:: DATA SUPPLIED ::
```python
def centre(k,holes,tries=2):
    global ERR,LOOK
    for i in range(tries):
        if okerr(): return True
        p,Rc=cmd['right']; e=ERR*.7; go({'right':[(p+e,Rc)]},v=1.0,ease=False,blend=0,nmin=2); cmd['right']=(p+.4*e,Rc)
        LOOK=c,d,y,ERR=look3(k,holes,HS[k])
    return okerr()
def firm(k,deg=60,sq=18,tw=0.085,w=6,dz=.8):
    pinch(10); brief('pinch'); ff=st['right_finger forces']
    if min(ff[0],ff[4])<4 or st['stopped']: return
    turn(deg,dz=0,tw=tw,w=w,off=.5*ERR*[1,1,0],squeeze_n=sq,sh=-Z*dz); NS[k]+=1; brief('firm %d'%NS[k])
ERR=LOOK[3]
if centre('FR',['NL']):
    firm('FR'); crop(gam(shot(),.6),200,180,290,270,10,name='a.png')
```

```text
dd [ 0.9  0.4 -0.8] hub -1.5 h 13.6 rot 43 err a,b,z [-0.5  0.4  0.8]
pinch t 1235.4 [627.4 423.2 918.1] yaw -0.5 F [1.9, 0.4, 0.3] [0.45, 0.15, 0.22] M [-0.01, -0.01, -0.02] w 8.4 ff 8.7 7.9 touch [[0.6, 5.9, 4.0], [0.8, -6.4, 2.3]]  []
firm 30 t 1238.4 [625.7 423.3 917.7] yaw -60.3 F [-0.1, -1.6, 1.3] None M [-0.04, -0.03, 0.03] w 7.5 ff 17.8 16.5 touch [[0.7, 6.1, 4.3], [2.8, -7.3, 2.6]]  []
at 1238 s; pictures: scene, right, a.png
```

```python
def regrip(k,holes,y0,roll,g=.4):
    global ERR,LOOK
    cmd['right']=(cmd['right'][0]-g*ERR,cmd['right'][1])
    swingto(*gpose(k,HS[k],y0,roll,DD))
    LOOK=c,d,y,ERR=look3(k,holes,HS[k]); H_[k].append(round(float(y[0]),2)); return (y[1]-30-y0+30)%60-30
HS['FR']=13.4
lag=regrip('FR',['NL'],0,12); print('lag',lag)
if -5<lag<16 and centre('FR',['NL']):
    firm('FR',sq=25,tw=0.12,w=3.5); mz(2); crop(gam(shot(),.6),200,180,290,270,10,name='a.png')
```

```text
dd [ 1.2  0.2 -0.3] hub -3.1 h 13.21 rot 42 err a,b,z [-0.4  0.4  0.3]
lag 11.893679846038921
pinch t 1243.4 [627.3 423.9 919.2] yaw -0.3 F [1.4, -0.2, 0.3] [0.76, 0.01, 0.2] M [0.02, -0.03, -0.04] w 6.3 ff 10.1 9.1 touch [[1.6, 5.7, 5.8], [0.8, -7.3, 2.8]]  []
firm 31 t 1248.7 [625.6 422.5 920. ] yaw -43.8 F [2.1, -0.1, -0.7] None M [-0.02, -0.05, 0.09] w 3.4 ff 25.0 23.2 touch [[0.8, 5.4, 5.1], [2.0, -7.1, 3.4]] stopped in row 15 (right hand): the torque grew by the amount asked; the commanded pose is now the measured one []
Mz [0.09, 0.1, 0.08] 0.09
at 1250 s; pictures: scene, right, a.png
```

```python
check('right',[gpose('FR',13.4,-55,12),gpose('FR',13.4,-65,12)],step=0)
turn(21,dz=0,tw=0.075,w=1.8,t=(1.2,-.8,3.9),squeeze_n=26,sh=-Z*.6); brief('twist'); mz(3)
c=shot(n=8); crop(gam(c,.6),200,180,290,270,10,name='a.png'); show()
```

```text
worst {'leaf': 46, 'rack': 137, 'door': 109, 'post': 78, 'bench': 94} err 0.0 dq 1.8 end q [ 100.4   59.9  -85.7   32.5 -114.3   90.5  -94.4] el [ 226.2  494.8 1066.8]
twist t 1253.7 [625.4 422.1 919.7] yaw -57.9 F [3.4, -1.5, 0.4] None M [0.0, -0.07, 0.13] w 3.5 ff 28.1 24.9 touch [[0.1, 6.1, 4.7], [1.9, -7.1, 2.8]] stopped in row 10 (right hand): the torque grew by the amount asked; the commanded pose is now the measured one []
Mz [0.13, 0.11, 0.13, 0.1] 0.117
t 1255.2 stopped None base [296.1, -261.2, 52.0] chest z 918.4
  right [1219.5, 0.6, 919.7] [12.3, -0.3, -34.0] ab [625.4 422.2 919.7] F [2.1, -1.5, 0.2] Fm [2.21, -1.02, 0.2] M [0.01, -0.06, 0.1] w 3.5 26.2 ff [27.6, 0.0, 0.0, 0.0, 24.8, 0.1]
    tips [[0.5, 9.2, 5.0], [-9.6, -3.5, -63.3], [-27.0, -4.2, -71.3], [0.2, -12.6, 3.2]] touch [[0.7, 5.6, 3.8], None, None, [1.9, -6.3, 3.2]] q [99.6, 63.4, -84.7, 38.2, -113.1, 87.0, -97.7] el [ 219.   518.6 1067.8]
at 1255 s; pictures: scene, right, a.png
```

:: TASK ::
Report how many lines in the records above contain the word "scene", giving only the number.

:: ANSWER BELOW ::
3